I don't want to leave you with the impression that QUIETLY DEAD is some kind of morality story. It's not. I'm not that kind of writer. But the thing is, mysteries often tend to focus either on people with celebrity or high-profile status, or on lowbrow criminals like prostitutes or drug dealers. There are shadow people out there who don't fall into either category, though. They have stories. I wanted to tell one.
 

SM:  Claudia Hershey is a police detective and a single mom who seems to be struggling a bit more with what she wants for herself personally in QUIETLY DEAD. How did you want her to grow and/or change, if at all, in this book?

LB:  I can't say I dwell on how to make characters grow or change. It just happens in the same way it happens to real people. Events affect us. The passage of time affects us. The cumulative effect has an impact, sometimes dramatic and sometimes not. Also, as you pointed out, Claudia Hershey is both a cop and a parent, not to mention someone who'd like to find the right relationship. All those things would likely involve mini dramas in the life of a real person. They'd have the same effect on Claudia.
 

SM: What's the most fun about having a protagonist like Claudia?

LB:  I sit behind a keyboard most of the time. What fun is that? But Claudia…now there's a woman who truly gets to seize the day, and every time she does I enjoy a vicarious little thrill.
 

SM:  Tell me what kind of emotional rollercoaster it was like to have QUIETLY DEAD come out after IN THE SPIRIT OF MURDER had earned such good reviews? Was it even scarier than the first time around?

LB: I don't think it's been scarier, but that might be because I'm so accustomed to holding my breath during every stage of the process that my skin has turned permanently blue. 
 

SM:  What do you like about setting your series in a small Central Florida town where wacky characters seem to be a staple?

LB: There are a lot of truly fine Florida writers. Most of them concentrate on the glitzy coastal areas. I've lived in Florida for more than twenty-five years and what fascinates me is "the other Florida," the parts of the state that are all about cows and corn, and precious little about beaches or tourism. I don't know that people are wackier there than in the more popularized image of Florida, but I do think their interests and values and way of life open a door to storytelling that's not been overly done yet.
 

SM:  How do you research your police procedure to make sure what you're writing is as accurate as possible?

LB: Naturally, I do the same kind of book and online research that any writer does to get details correct, but I also consult with law enforcement officials and forensics people who can give me insights that might not be sufficient in written material alone.

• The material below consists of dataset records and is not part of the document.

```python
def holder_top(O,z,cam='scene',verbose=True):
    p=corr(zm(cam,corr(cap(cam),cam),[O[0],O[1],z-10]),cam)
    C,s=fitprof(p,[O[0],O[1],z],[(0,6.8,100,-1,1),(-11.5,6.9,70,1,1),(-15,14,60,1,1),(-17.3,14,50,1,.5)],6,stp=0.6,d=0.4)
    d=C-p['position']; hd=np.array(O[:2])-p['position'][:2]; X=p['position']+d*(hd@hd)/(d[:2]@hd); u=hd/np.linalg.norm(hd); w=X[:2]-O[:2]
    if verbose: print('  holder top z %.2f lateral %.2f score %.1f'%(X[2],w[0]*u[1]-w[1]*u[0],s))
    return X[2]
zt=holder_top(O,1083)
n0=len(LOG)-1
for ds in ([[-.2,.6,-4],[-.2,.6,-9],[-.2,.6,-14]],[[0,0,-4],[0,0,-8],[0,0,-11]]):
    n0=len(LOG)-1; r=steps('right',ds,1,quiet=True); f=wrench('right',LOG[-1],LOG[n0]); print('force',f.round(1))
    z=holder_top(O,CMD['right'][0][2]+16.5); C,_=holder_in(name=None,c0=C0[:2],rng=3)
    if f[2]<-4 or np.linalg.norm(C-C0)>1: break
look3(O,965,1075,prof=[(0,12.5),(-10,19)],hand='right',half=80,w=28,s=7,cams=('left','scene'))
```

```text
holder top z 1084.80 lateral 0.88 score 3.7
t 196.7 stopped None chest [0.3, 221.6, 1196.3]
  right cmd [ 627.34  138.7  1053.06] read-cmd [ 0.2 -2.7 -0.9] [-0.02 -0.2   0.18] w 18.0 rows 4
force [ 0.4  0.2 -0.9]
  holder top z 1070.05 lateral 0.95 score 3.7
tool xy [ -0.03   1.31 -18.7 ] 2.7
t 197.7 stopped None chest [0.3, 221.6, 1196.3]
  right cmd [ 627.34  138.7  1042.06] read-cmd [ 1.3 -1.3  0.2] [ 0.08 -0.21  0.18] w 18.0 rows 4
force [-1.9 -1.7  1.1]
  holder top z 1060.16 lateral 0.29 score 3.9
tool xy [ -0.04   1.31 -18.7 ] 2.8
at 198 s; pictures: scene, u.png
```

And of course, police procedure is only a small part of the research that's required. My characters tend to get involved in things I've never done. It all takes some digging. Eventually, it also takes some discarding, because no way can a writer ever include as much information in a book that winds up on notepaper during the research process.
 

SM:  Are you working on Book #3? Can you tell us anything about it?

LB: It's pretty early on--actually, VERY early on -- but it just may be that Claudia will have her hands full settling a dispute in a gated community, which in the last twenty years or so has become a hugely popular residential lifestyle altogether. In fact, in Florida it's almost hard NOT to live in a gated community. I do now, and I can't say I'm much of a fan.

I'm also toying with a thriller, which wouldn’t be a Claudia Hershey book and would likely not come out for some time.
 

SM:  Do you have any authors you like to read who inspire you?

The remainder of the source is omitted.